Begitulah cerita gue yang baru menjadi orang buta. Penyebabnya apa, gue gak bisa cerita. Nanti gue jadi cengeng lagi. Tapi, kapan-kapan gue bakal cerita. Sekarang bukan waktu yang tepat untuk mengungkit-ungkit itu. Gue gak marah sama Tuhan atas apa yang menimpa gue ini. Gue malah bersyukur, dengan keadaan yang seperti ini buat hubungan persaudaraan gue dan Kak Tyco jadi lebih dekat.

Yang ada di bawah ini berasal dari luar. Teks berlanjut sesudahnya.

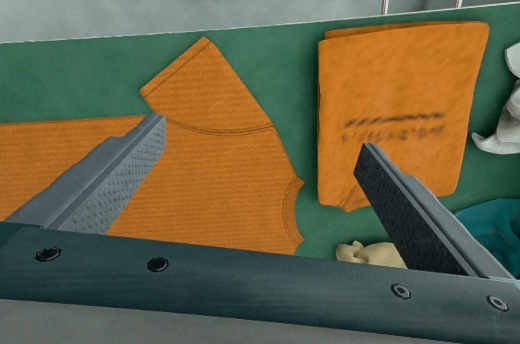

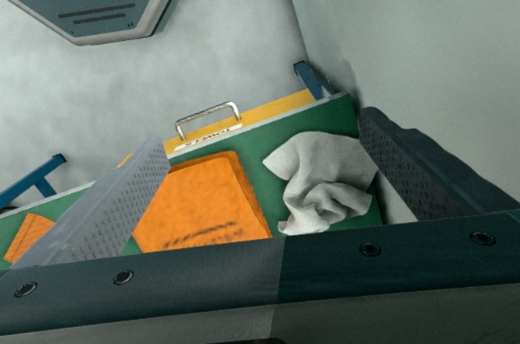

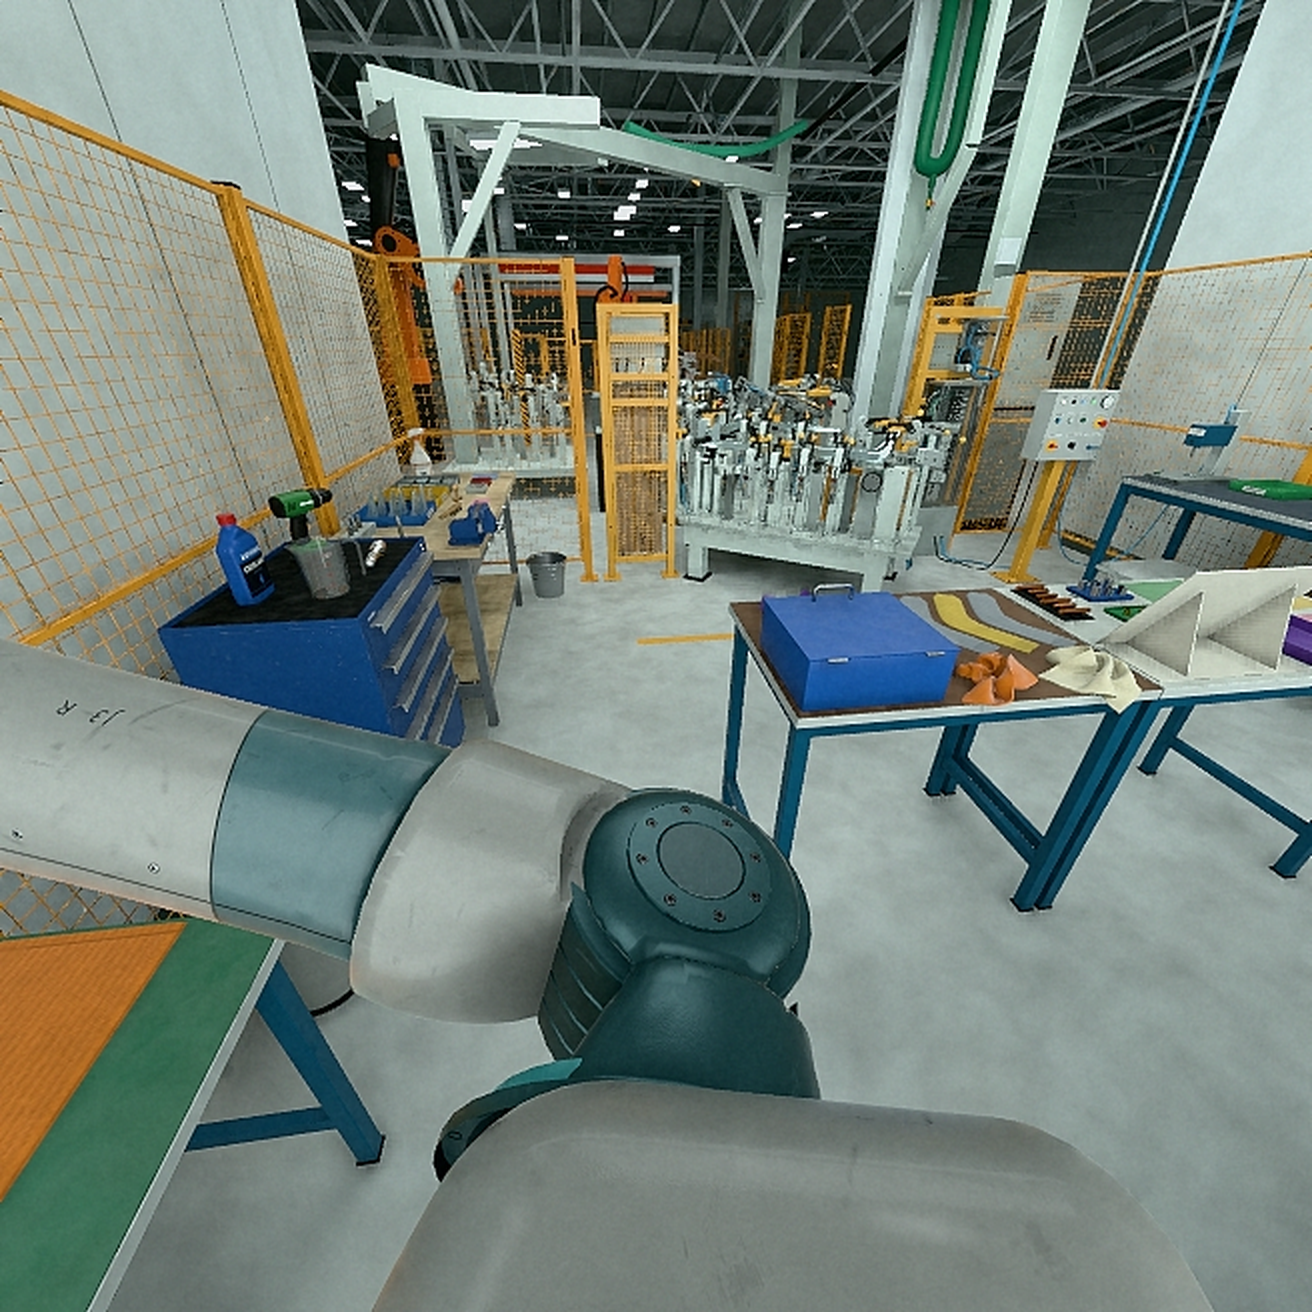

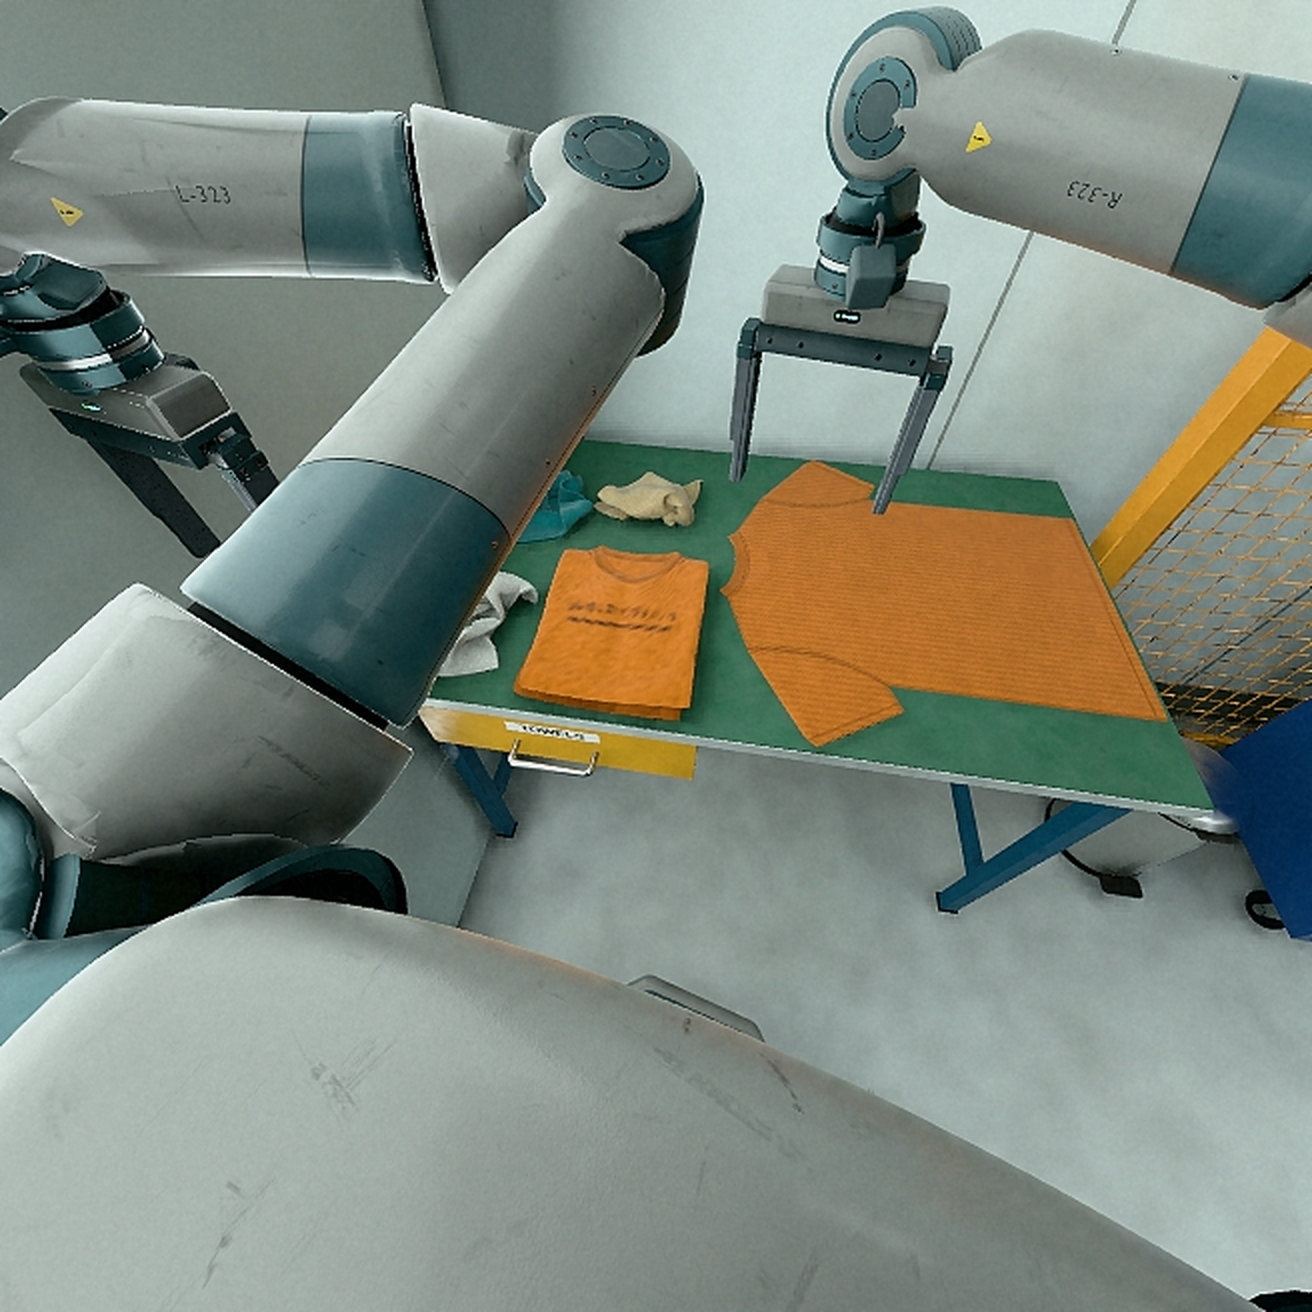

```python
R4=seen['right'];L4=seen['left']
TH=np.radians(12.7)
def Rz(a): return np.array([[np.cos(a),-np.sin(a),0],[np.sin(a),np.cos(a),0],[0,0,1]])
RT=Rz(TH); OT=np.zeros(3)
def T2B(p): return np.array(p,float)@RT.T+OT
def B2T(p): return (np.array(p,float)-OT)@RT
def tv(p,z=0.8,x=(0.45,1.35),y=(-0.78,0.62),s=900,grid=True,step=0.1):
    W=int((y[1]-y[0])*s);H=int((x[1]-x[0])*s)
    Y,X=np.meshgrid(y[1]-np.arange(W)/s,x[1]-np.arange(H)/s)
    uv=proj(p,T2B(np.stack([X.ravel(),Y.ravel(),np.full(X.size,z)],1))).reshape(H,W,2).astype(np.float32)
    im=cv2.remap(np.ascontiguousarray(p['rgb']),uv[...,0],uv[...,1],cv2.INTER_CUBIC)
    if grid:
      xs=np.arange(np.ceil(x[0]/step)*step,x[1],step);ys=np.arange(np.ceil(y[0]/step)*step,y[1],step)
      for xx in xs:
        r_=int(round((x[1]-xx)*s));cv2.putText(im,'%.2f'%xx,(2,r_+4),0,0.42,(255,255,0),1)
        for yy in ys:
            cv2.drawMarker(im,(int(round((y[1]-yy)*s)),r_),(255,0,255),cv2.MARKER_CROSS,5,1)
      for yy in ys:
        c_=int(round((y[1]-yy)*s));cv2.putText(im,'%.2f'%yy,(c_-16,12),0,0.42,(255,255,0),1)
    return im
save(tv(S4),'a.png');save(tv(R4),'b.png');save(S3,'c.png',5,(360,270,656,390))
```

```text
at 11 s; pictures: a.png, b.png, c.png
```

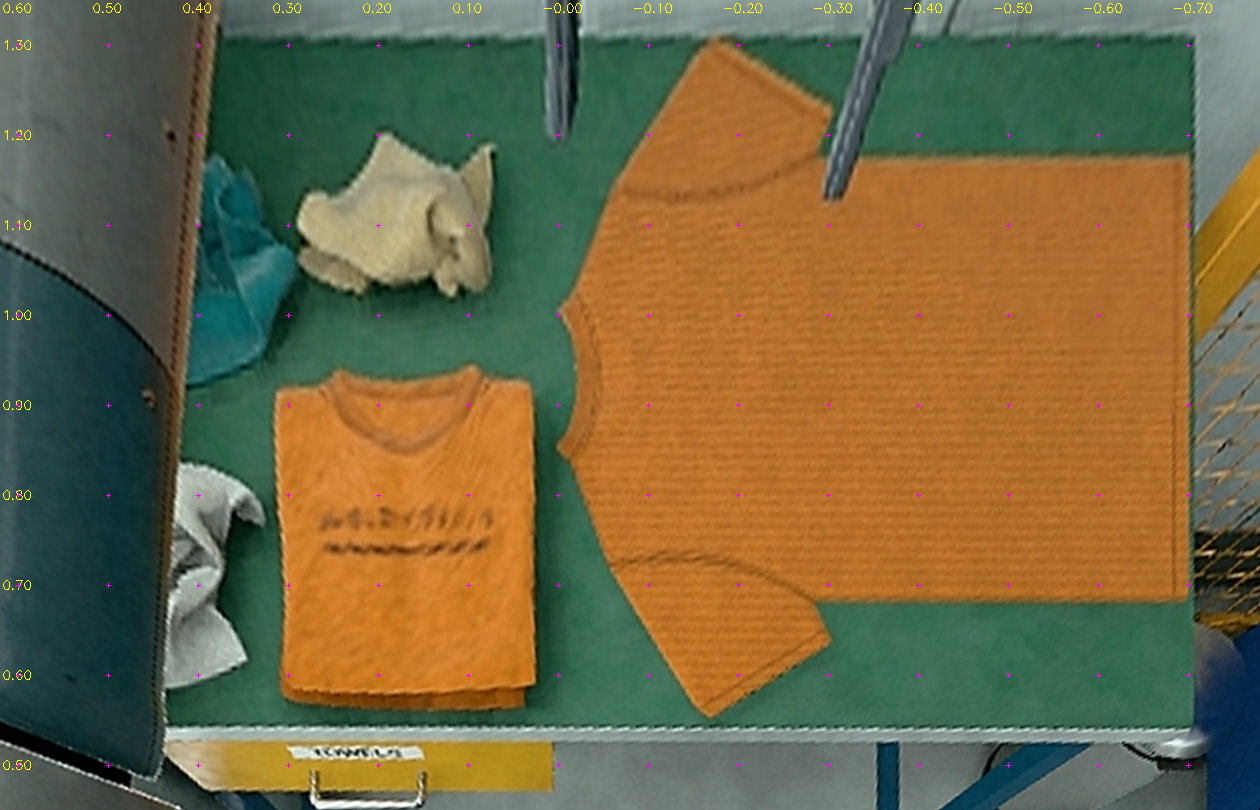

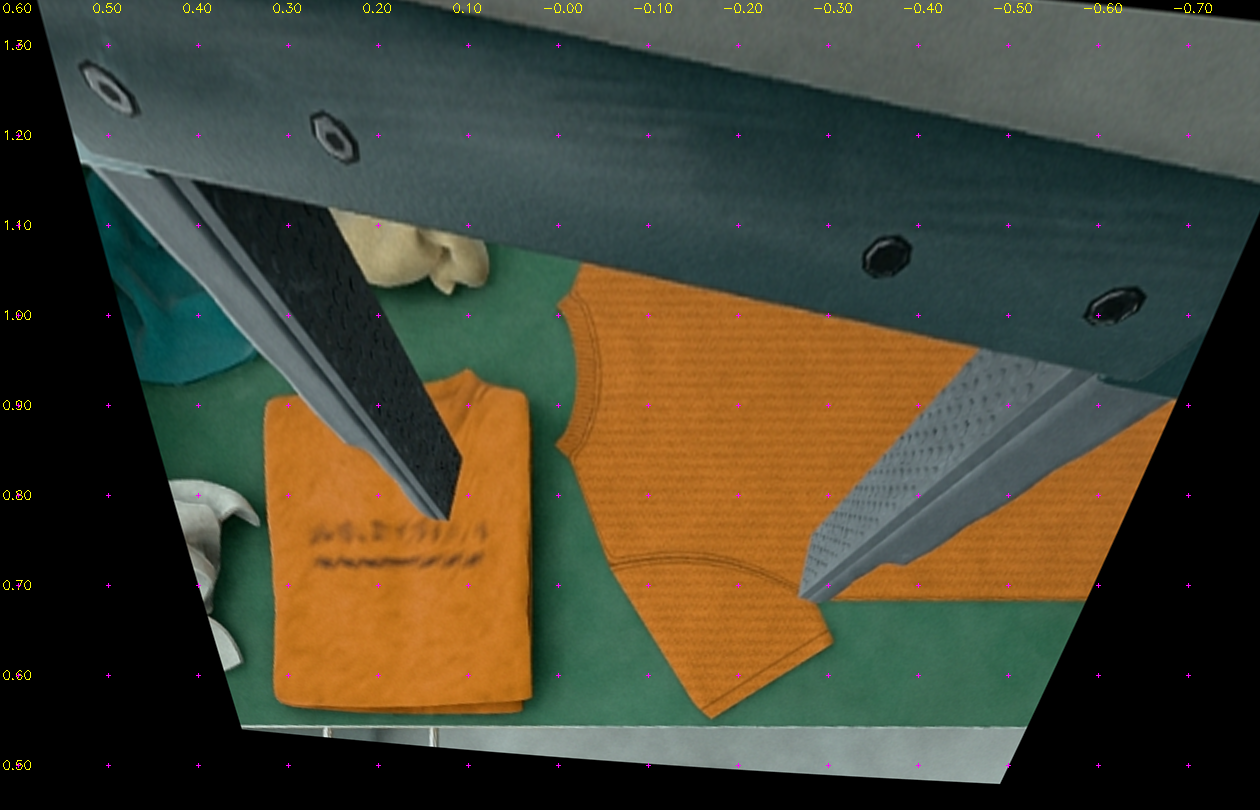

Sebelumnya, jangankan ngobrol, makan pun gue selalu sendiri karena Kak Tyco lebih banyak menghabiskan waktu di luar rumah. Sekarang, telinganya selalu siap mendengarkan curhatan gue. Setiap kali gue meminta bantuan seperti mengambilkan minum atau membuatkan makan pun dia selalu siap melaksanakannya. Bukan bermaksud untuk merepotkan, tapi gue benar gak bisa melakukan hal itu sendiri. Gak apa-apa, lah. Anggap aja semua itu pengganti waktu Kak Tyco dulu yang jarang memperhatikan adiknya. Hehehe.
Gue belum yakin 100% bisa melakukan semua hal seperti pada saat mata gue bisa melihat, contoh lainnya adalah menyeduh kopi dan memasak mie instan. Dua hal yang sangat mudah itu gak bisa gue lakukan pada dengan keadaan mata gue yang sekarang.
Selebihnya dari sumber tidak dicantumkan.